Safety Analysis performed an analysis of the small MSLB with LOOP assuming the FCVs cannot be closed. The peak pressure for the largest break that does not actuate AFIS within 2 minutes is 106.2 psig (0.6 ft2 break). The containment pressure and temperature exceeds the Environment Qualification (EQ) envelope curve.

Operation outside the EQ envelope has a potential impact on the Reactor Building Cooling Units [EIIS:BK]. The Reactor Building Cooling Unit fan motors were replaced on all three units approximately two years ago. It would take significant analysis or testing to determine if the new RBCU motors would fail due to the expected environmental conditions during this postulated scenario.

However, it is known that the old motors did not have much EQ margin and it is assumed that they would have failed under the conditions of this scenario. The principle impact of this postulated failure is that the main mode of cooling the containment atmosphere would be lost, thus extending the duration of the exposure of other equipment to high temperatures. Thus there is increased potential for failure of additional components, but no potential failure was identified which would affect core cooling via Main/Emergency FDW or Reactor Coolant System [EIIS:AB](RCS) integrity, so there is no anticipated increase in radiological consequences (which therefore remain bounded by the large MSLB outside containment scenario).

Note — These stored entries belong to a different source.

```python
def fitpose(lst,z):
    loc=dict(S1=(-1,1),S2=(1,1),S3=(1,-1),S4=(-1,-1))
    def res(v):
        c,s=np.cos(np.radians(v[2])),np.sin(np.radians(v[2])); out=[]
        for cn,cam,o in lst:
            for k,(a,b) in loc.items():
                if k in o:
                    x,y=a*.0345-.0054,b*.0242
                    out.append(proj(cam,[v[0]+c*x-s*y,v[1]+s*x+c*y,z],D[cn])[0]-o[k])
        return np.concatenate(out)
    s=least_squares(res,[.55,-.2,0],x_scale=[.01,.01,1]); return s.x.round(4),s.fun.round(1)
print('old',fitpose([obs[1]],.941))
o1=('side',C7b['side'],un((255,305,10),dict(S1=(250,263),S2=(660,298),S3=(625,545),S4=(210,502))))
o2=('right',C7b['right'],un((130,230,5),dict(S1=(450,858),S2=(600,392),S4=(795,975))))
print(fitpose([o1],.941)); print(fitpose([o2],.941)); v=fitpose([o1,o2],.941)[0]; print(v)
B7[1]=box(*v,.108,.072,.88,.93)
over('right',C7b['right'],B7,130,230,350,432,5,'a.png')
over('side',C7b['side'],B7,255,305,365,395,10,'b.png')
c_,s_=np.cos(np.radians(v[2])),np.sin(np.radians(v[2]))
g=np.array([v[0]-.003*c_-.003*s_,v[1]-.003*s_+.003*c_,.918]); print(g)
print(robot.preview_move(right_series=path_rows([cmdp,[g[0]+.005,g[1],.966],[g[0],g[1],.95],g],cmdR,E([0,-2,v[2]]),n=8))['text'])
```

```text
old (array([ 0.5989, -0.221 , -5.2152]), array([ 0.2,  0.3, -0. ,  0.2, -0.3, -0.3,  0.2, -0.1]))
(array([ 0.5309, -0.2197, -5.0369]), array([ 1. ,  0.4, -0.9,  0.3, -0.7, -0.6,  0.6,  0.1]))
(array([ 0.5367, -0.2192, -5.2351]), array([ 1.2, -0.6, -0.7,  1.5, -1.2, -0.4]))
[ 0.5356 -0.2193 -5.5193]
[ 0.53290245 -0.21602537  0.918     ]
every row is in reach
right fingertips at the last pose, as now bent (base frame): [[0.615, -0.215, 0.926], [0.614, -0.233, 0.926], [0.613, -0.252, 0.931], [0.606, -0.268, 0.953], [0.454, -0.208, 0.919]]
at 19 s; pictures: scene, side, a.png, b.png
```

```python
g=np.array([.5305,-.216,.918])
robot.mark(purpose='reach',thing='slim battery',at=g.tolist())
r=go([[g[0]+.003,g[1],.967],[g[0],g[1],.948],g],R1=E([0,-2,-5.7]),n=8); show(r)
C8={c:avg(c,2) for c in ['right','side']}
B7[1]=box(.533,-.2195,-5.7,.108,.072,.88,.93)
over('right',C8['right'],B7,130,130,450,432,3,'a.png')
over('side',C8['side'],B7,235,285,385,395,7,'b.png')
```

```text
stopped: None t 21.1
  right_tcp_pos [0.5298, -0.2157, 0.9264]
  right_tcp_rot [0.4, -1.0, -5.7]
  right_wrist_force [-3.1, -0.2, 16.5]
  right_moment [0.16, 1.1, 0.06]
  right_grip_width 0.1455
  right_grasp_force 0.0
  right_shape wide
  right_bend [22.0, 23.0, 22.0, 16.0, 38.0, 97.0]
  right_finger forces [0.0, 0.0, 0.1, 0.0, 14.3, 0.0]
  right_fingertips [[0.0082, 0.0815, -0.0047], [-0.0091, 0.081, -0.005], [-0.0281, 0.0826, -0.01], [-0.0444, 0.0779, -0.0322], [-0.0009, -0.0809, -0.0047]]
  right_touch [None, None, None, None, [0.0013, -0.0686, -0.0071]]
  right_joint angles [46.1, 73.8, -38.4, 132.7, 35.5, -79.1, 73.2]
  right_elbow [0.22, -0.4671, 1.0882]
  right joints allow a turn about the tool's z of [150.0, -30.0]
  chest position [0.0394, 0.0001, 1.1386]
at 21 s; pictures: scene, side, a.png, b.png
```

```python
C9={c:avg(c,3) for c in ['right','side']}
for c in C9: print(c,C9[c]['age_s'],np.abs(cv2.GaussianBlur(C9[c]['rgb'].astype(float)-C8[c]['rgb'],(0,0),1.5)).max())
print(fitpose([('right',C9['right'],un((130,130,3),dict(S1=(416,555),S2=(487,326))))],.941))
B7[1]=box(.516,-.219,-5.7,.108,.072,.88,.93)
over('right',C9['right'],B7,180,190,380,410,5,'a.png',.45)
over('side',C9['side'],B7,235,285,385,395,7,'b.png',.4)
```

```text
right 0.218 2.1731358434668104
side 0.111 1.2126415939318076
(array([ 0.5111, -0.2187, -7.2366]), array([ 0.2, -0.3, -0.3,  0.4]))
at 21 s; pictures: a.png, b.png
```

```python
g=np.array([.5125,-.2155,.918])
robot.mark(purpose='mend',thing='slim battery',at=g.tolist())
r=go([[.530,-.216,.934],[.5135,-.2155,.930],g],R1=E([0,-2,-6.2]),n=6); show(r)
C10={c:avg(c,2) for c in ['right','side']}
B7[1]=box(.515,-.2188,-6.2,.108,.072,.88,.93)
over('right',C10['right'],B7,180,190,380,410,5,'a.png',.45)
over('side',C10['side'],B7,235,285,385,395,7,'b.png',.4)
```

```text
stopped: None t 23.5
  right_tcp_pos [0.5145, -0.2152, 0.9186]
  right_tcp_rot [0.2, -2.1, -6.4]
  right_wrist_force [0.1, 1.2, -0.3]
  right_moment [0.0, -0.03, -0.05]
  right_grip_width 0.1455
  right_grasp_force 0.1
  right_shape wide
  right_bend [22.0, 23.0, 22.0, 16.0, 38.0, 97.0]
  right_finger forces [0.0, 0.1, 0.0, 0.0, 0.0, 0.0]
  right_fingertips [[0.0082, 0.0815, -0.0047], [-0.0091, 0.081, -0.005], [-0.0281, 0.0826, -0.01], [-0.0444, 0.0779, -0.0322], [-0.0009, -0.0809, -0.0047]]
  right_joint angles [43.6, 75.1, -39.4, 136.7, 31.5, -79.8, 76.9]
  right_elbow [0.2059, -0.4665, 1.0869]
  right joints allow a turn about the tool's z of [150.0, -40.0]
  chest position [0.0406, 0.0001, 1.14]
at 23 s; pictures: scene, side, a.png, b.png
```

The risk impact of the AFIS design deficiency is very low. The deficiency is judged to have no material impact on the core damage frequency (CDF). The frequency of a main steam line break leading to core damage is reported in the Oconee PRA Revision 2 at less than 1E-08. Even if this entire CDF were conservatively considered to lead to a large early release frequency(LERF), the resulting impact would fall well below the risk significant LERF threshold 1E-07.

When additional factors are considered such as the specific break size and location, the actual impact is expected to be considerably less. In particular, the Oconee containment has been shown to be very robust under overpressure conditions (Reference: Oconee IPE Submittal, Volume III, Appendix G, "Containment Capacity Assessment"). Up to a pressure of approximately 107 psig, the estimated probability of containment failure is less than 1 percent. The mean containment failure pressure is estimated to be 144 psig. Any contribution to LERF would be expected to be at least 2 orders of magnitude below the CDF contribution.

Therefore, there was no actual impact on the health and safety of the public due to this event.

ADDITIONAL INFORMATION

This event is considered recurring. Licensee Event Report 269/2002-04, (submitted September 9, 2002 and withdrawn October 14, 2003) addressed a potential loss of safety function due to deficient guidance contained in the EOP, with a root cause of deficient documentation because design documents, such as the system DBD, were not revised to document a known problem. The events leading to this report occurred prior to the events of LER 269/2002-04; therefore none of the corrective actions from that event could have prevented this event.

There were no releases of radioactive materials, radiation exposures or personnel injuries associated with this event.

This event is not considered reportable under the Equipment Performance and Information Exchange (EPIX) program.